The evaluation is restricted to probe and SFT regimes, omitting parameter-efficient fine-tuning (LoRA, DoRA) and alternate adaptation workflows (LP-FT, source-free unsupervised methods). Model comparisons confound architecture with pretraining corpus size and normalization strategies; disentangling these variables would clarify causal effects. FACED emotion recognition remains unsolved for foundation models, highlighting non-transferability of resting-state/motor imagery pretraining to affective tasks. High seed variance in some experiments (std > 8pp) suggests convergence reliability issues. Further research should investigate regime-aware adaptation, explicitly separate architectural and dataset effects, and extend the benchmark to parameter-efficient or source-free transfer settings.

Conclusion

The study establishes that channel adaptation must be carefully matched to model architecture and training regime in EEG foundation models.
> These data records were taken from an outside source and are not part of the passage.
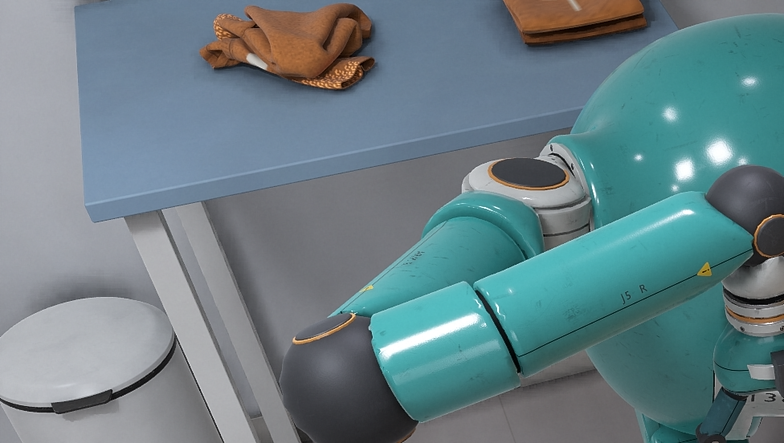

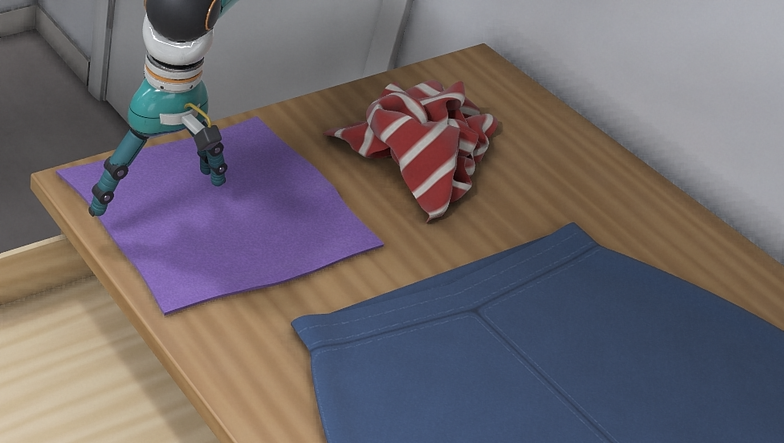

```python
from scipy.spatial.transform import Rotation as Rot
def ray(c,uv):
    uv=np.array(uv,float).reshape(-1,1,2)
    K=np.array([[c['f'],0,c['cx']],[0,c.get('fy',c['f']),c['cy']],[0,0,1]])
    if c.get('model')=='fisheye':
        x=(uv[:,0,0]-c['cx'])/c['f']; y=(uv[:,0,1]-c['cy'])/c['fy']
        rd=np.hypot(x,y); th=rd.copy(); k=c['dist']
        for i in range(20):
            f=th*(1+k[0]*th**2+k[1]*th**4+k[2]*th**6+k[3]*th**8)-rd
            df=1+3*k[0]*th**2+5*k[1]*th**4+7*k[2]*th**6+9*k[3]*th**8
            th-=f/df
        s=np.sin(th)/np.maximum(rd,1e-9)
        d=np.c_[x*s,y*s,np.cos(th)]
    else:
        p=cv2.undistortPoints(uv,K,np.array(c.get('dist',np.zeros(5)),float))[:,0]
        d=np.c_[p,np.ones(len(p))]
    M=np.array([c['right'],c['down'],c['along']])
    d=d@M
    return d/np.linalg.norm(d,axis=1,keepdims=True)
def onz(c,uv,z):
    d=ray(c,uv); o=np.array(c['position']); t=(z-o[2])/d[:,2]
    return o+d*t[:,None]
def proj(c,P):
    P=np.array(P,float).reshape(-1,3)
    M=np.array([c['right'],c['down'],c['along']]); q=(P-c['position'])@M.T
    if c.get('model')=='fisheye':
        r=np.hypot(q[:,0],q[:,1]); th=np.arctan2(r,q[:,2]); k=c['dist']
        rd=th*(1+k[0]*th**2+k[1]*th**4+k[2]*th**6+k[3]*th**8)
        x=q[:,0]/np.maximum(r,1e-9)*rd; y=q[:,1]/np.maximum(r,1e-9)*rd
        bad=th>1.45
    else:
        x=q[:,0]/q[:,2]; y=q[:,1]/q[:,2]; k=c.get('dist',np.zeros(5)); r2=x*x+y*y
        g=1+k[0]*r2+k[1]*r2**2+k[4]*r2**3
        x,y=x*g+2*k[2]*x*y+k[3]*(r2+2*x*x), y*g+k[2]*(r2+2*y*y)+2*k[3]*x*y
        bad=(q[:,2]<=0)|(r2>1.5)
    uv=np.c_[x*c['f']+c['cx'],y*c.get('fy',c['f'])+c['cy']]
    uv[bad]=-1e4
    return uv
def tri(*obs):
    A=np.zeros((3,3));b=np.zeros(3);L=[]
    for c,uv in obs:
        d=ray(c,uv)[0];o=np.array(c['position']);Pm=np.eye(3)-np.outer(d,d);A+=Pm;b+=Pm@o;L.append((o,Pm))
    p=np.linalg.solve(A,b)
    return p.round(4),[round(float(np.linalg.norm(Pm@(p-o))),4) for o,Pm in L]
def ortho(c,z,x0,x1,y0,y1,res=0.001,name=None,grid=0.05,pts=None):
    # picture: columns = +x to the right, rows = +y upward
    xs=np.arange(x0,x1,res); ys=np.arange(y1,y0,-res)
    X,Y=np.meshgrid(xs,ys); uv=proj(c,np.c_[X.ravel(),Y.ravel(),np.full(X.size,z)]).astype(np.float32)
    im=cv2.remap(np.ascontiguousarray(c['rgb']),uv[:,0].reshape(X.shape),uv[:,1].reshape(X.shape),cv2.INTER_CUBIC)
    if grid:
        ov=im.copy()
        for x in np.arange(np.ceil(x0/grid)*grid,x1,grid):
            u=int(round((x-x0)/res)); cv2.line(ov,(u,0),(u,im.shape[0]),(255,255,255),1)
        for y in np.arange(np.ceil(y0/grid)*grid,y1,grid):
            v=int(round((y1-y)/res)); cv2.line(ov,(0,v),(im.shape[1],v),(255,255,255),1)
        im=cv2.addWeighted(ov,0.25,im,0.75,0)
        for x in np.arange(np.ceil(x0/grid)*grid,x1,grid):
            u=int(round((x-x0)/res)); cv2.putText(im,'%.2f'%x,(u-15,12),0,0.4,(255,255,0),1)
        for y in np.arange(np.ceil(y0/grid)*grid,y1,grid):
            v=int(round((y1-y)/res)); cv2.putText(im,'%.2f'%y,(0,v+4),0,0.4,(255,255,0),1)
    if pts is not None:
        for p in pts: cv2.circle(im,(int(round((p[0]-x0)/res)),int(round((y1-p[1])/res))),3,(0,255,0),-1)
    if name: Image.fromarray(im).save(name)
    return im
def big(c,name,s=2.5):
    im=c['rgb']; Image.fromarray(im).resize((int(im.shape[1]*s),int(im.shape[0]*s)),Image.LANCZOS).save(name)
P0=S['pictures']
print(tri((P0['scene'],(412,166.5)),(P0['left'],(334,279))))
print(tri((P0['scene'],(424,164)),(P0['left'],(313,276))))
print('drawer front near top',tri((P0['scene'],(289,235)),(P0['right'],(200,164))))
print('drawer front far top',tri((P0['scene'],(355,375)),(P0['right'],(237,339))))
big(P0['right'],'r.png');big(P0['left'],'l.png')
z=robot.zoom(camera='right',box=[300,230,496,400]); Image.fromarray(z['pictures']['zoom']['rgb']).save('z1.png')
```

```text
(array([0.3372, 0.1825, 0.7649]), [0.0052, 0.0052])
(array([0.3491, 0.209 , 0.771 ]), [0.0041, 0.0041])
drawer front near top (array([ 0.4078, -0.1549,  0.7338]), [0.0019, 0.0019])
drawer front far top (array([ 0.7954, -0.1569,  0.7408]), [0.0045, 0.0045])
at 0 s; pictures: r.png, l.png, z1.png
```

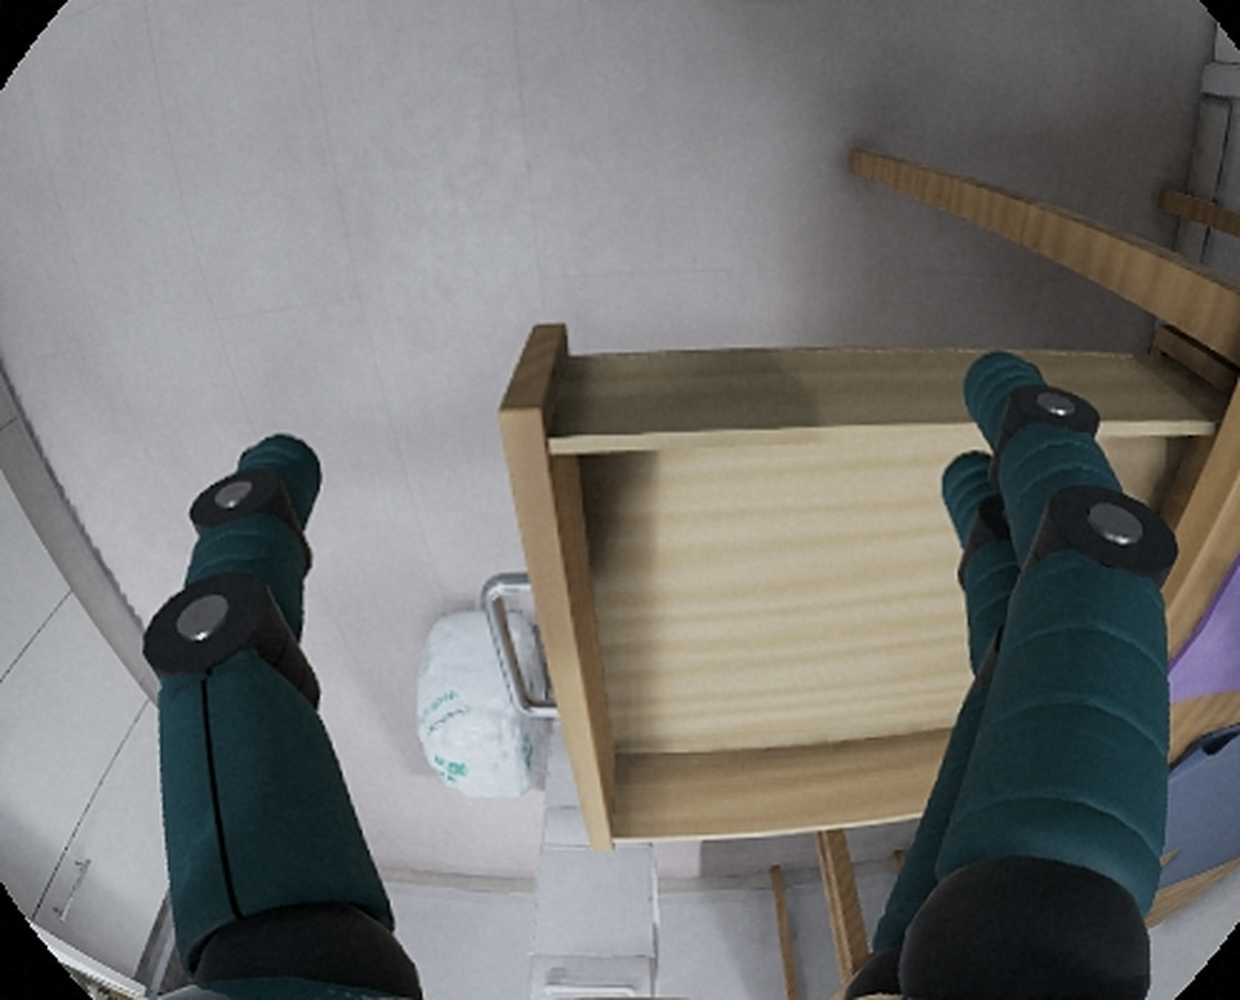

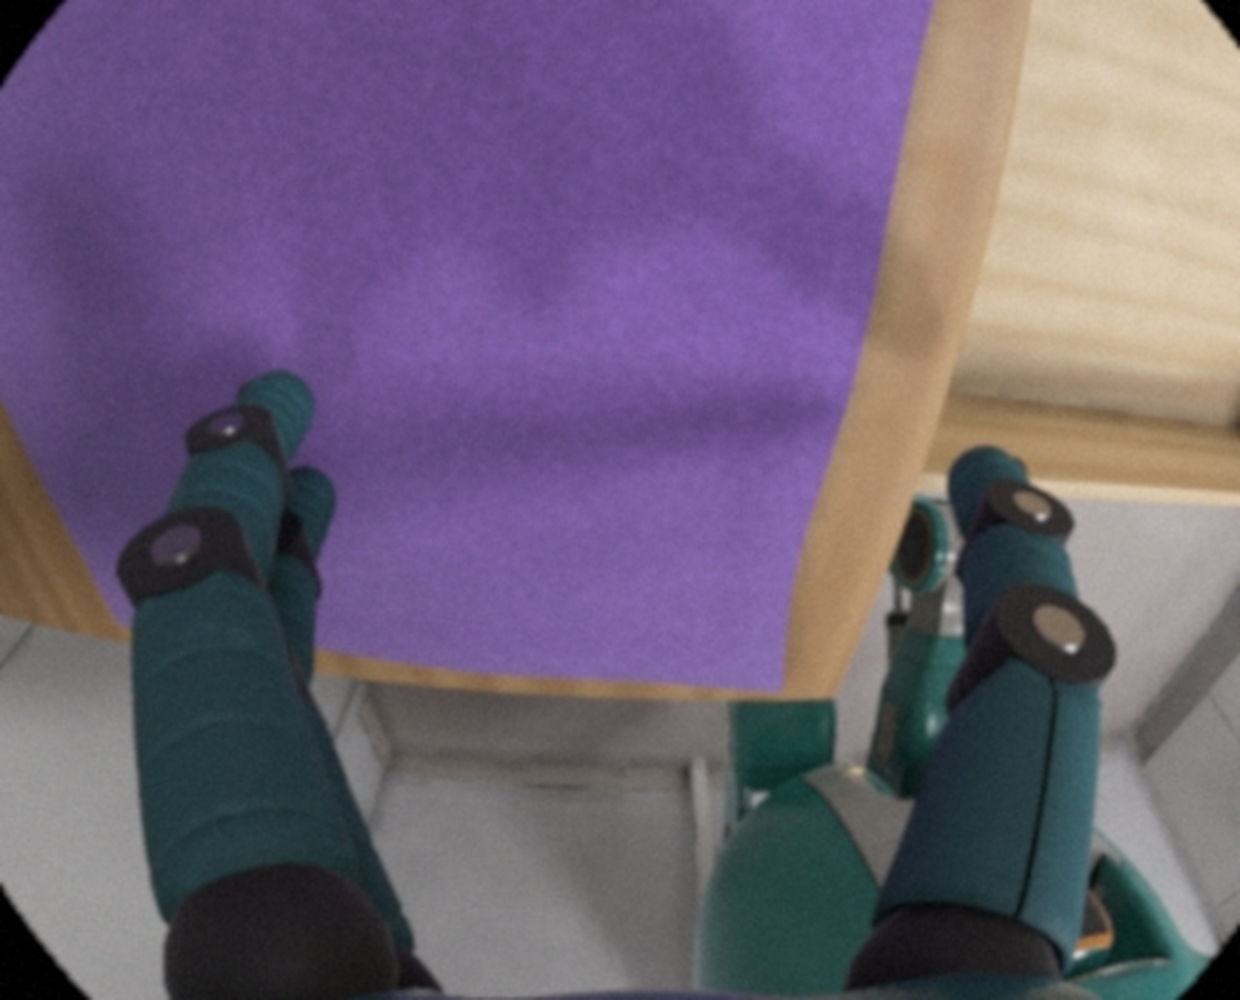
The principal deployment decisions are rigid vs. flexible architecture and probe vs. SFT regime, with method selection secondary. Compact, specialized models like CBraMod demonstrate state-of-the-art performance across most tasks. The findings advise against indiscriminate application of external channel adaptation during fine-tuning, underscore the utility of native channel handling mechanisms, and invite further critical evaluation of foundation model scale and adaptation strategy in EEG AI pipelines.